Русская армия должна была действовать, как кнут на бегущее животное. И опытный погонщик знал, что самое выгодное держать кнут поднятым, угрожая им, а не по голове стегать бегущее животное.
Когда человек видит умирающее животное, ужас охватывает его: то, что есть он сам, – сущность его, в его глазах очевидно уничтожается – перестает быть. Но когда умирающее есть человек, и человек любимый – ощущаемый, тогда, кроме ужаса перед уничтожением жизни, чувствуется разрыв и духовная рана, которая, так же как и рана физическая, иногда убивает, иногда залечивается, но всегда болит и боится внешнего раздражающего прикосновения.

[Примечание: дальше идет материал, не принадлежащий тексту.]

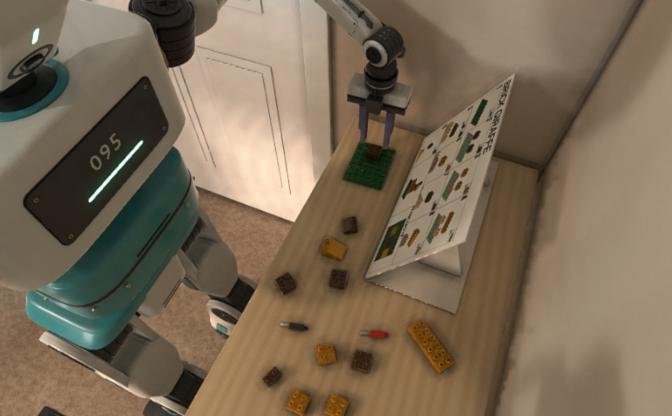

После смерти князя Андрея Наташа и княжна Марья одинаково чувствовали это. Они, нравственно согнувшись и зажмурившись от грозного, нависшего над ними облака смерти, не смели взглянуть в лицо жизни. Они осторожно берегли свои открытые раны от оскорбительных, болезненных прикосновений. Все: быстро проехавший экипаж по улице, напоминание об обеде, вопрос девушки о платье, которое надо приготовить; еще хуже, слово неискреннего, слабого участия болезненно раздражало рану, казалось оскорблением и нарушало ту необходимую тишину, в которой они обе старались прислушиваться к незамолкшему еще в их воображении страшному, строгому хору, и мешало вглядываться в те таинственные бесконечные дали, которые на мгновение открылись перед ними.

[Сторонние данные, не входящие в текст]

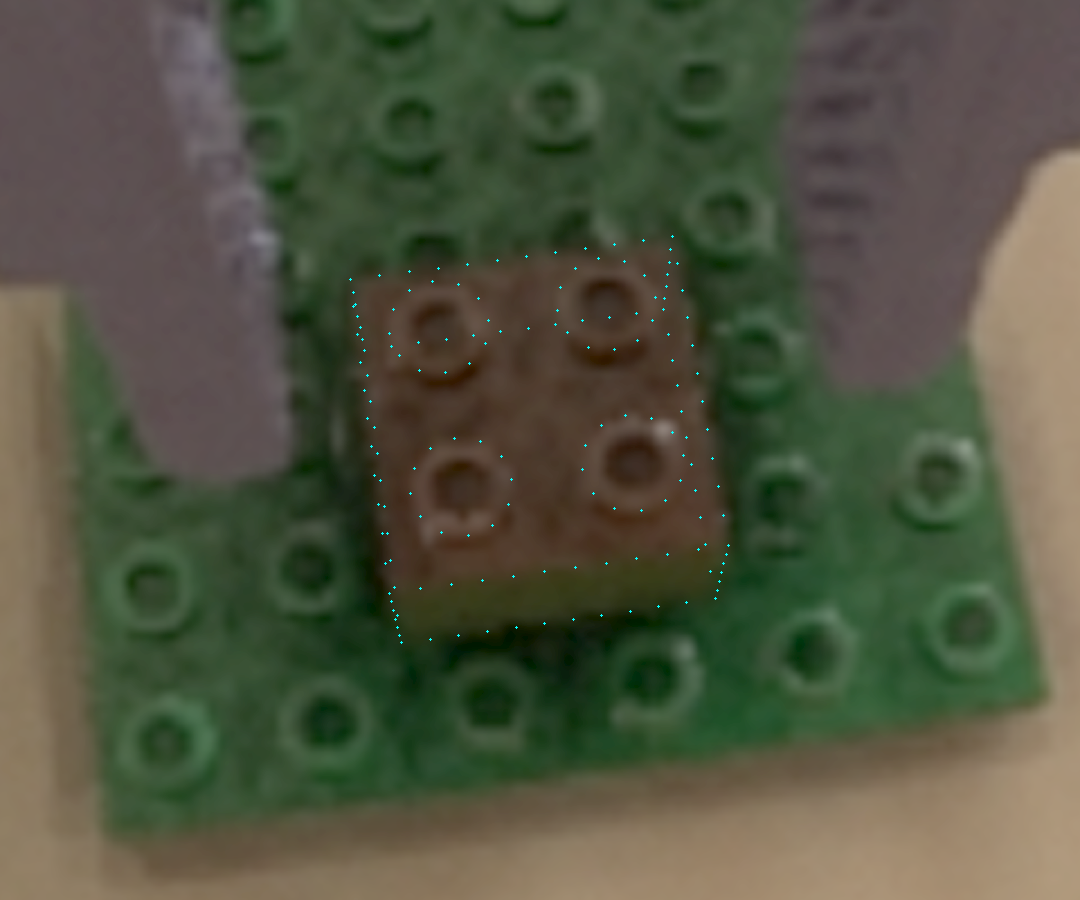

Только вдвоем им было не оскорбительно и не больно. Они мало говорили между собой. Ежели они говорили, то о самых незначительных предметах. И та и другая одинаково избегали упоминания о чем нибудь, имеющем отношение к будущему.
Признавать возможность будущего казалось им оскорблением его памяти. Еще осторожнее они обходили в своих разговорах все то, что могло иметь отношение к умершему. Им казалось, что то, что они пережили и перечувствовали, не могло быть выражено словами. Им казалось, что всякое упоминание словами о подробностях его жизни нарушало величие и святыню совершившегося в их глазах таинства.

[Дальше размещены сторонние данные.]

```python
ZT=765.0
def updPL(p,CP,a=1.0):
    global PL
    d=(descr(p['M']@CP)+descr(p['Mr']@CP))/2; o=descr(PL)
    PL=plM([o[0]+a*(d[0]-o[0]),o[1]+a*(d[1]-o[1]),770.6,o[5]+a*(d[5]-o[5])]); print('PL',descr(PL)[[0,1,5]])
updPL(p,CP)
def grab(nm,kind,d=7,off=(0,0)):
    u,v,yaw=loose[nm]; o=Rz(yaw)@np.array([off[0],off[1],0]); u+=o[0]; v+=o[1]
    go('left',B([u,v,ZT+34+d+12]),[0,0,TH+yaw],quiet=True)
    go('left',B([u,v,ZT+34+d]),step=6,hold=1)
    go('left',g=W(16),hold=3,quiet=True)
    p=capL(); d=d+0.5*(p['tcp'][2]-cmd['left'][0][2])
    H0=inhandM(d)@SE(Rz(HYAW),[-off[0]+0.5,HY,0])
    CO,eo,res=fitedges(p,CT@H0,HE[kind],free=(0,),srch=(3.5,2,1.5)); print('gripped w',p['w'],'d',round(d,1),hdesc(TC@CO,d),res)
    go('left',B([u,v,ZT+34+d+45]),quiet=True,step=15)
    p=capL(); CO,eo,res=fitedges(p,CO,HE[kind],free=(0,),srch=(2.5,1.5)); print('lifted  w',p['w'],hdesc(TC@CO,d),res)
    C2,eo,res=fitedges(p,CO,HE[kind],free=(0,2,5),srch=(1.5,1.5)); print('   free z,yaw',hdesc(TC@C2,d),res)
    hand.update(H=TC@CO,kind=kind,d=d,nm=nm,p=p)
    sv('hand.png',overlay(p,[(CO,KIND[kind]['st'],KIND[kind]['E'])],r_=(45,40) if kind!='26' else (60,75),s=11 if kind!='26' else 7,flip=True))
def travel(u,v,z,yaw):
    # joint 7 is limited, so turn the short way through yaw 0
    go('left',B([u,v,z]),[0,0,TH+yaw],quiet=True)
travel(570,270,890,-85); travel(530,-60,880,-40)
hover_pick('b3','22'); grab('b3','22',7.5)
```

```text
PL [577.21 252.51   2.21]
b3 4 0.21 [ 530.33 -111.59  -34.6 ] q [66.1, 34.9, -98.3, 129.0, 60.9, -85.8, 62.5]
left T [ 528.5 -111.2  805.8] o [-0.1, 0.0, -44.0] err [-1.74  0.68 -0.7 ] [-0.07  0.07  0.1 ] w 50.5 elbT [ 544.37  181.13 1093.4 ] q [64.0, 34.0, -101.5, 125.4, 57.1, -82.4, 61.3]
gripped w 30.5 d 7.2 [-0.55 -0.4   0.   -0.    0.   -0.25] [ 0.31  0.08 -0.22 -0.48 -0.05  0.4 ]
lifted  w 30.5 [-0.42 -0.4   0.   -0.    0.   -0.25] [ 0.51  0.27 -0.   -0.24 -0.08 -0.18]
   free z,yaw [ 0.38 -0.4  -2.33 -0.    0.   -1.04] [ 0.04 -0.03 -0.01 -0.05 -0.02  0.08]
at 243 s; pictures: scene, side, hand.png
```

Беспрестанные воздержания речи, постоянное старательное обхождение всего того, что могло навести на слово о нем: эти остановки с разных сторон на границе того, чего нельзя было говорить, еще чище и яснее выставляли перед их воображением то, что они чувствовали.
Но чистая, полная печаль так же невозможна, как чистая и полная радость. Княжна Марья, по своему положению одной независимой хозяйки своей судьбы, опекунши и воспитательницы племянника, первая была вызвана жизнью из того мира печали, в котором она жила первые две недели. Она получила письма от родных, на которые надо было отвечать; комната, в которую поместили Николеньку, была сыра, и он стал кашлять. Алпатыч приехал в Ярославль с отчетами о делах и с предложениями и советами переехать в Москву в Вздвиженский дом, который остался цел и требовал только небольших починок. Жизнь не останавливалась, и надо было жить. Как ни тяжело было княжне Марье выйти из того мира уединенного созерцания, в котором она жила до сих пор, как ни жалко и как будто совестно было покинуть Наташу одну, – заботы жизни требовали ее участия, и она невольно отдалась им. Она поверяла счеты с Алпатычем, советовалась с Десалем о племяннике и делала распоряжения и приготовления для своего переезда в Москву.